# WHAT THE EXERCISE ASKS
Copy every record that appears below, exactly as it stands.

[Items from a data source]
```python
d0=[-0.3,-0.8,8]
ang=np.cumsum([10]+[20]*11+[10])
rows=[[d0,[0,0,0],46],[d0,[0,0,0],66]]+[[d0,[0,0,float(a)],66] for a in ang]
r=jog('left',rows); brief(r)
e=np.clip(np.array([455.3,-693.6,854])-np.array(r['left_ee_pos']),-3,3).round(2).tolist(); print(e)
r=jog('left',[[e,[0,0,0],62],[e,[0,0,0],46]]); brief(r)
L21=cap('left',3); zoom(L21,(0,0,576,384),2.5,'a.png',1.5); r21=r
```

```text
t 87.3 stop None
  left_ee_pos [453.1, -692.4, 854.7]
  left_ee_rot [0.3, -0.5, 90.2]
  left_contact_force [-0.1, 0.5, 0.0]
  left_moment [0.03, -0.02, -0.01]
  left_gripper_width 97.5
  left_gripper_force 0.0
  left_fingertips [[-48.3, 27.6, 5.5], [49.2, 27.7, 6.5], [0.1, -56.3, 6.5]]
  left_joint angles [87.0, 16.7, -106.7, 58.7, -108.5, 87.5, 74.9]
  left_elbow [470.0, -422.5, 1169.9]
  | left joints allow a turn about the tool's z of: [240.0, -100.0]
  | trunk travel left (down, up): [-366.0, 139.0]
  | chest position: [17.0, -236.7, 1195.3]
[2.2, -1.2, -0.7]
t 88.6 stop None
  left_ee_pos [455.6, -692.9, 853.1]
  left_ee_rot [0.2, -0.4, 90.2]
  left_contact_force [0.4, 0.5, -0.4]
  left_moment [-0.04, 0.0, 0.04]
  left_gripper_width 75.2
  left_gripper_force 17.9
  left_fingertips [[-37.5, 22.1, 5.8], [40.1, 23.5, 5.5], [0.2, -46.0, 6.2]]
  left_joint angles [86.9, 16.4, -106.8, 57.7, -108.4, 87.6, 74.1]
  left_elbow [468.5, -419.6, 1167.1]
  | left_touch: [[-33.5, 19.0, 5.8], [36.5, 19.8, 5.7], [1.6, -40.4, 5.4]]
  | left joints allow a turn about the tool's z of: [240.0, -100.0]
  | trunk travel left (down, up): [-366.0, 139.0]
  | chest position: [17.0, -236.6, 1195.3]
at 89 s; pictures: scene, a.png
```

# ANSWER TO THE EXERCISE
```python
d0=[-0.3,-0.8,8]
ang=np.cumsum([10]+[20]*11+[10])
rows=[[d0,[0,0,0],46],[d0,[0,0,0],66]]+[[d0,[0,0,float(a)],66] for a in ang]
r=jog('left',rows); brief(r)
e=np.clip(np.array([455.3,-693.6,854])-np.array(r['left_ee_pos']),-3,3).round(2).tolist(); print(e)
r=jog('left',[[e,[0,0,0],62],[e,[0,0,0],46]]); brief(r)
L21=cap('left',3); zoom(L21,(0,0,576,384),2.5,'a.png',1.5); r21=r
```

```text
t 87.3 stop None
  left_ee_pos [453.1, -692.4, 854.7]
  left_ee_rot [0.3, -0.5, 90.2]
  left_contact_force [-0.1, 0.5, 0.0]
  left_moment [0.03, -0.02, -0.01]
  left_gripper_width 97.5
  left_gripper_force 0.0
  left_fingertips [[-48.3, 27.6, 5.5], [49.2, 27.7, 6.5], [0.1, -56.3, 6.5]]
  left_joint angles [87.0, 16.7, -106.7, 58.7, -108.5, 87.5, 74.9]
  left_elbow [470.0, -422.5, 1169.9]
  | left joints allow a turn about the tool's z of: [240.0, -100.0]
  | trunk travel left (down, up): [-366.0, 139.0]
  | chest position: [17.0, -236.7, 1195.3]
[2.2, -1.2, -0.7]
t 88.6 stop None
  left_ee_pos [455.6, -692.9, 853.1]
  left_ee_rot [0.2, -0.4, 90.2]
  left_contact_force [0.4, 0.5, -0.4]
  left_moment [-0.04, 0.0, 0.04]
  left_gripper_width 75.2
  left_gripper_force 17.9
  left_fingertips [[-37.5, 22.1, 5.8], [40.1, 23.5, 5.5], [0.2, -46.0, 6.2]]
  left_joint angles [86.9, 16.4, -106.8, 57.7, -108.4, 87.6, 74.1]
  left_elbow [468.5, -419.6, 1167.1]
  | left_touch: [[-33.5, 19.0, 5.8], [36.5, 19.8, 5.7], [1.6, -40.4, 5.4]]
  | left joints allow a turn about the tool's z of: [240.0, -100.0]
  | trunk travel left (down, up): [-366.0, 139.0]
  | chest position: [17.0, -236.6, 1195.3]
at 89 s; pictures: scene, a.png
```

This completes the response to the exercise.